Райнер посмотрел на коллежского советника во все глаза.

 

– Прощайте, господин Райнер, очень рад, что имел случай познакомиться с таким благородным человеком, как вы.

 

– Какую вы новую мысль дали мне о польском движении! Я его никогда так не рассматривал, и, признаюсь, его так никто не рассматривает.

 

Коллежский советник улыбнулся, проговорил:

 

– Что ж нам делать! – и простился с Райнером.

 

Петровского, как только он вышел на улицу, встретил молодой человек, которому коллежский советник отдал свой бумажник с номинациею и другими бумагами.

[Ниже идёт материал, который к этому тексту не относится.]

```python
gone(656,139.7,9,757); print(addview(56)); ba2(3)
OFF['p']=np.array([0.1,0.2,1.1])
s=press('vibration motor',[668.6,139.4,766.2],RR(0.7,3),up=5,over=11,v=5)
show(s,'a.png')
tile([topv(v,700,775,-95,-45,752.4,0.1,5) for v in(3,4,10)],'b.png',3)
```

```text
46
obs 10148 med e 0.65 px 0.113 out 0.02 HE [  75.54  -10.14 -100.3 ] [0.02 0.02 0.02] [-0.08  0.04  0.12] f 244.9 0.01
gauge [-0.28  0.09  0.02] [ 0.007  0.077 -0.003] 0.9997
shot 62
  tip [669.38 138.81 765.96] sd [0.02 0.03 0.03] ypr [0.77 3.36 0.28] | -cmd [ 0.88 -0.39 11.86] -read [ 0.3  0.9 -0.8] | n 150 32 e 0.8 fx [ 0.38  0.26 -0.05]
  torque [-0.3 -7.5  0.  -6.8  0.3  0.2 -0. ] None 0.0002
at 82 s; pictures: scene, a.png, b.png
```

Тут же они обменялись несколькими словами и пошли в разные стороны. У первого угла Петровский взял извозчика и велел ехать в немецкий клуб.

 

 

 

 

Глава шестнадцатая

 

Неожиданный оборот

 

 

Агата осталась в Петербурге. С помощью денег, полученных ею в запечатанном конверте через человека, который встретил се на улице и скрылся прежде, чем она успела сломать печать, бедная девушка наняла себе уютную каморочку у бабушки-голландки и жила, совершенно пропав для всего света.

 

Она ждала времени своего разрешения и старалась всячески гнать от себя всякую мысль о будущем. Райнер пытался отыскать ее, чтобы по крайней мере утешить обещанием достать работу, но Агата спряталась так тщательно, что поиски Райнера остались напрасными.

 

В Доме Согласия все шло по-прежнему, только Белоярцев все более заявлял себя доступным миру и мирянам.

 

В один вечер, занимаясь набивкою чучела зайца, которого застрелила какая-то его знакомая мирянка, он даже выразил насчет утилитарности такое мнение, что «полезно все то, что никому не вредно и может доставлять удовольствие». – Тут же он как-то припомнил несколько знакомых и, между прочим, сказал:

 

– Вот и Райнер выздоровел, везде бывает, а к нам и глаз не кажет.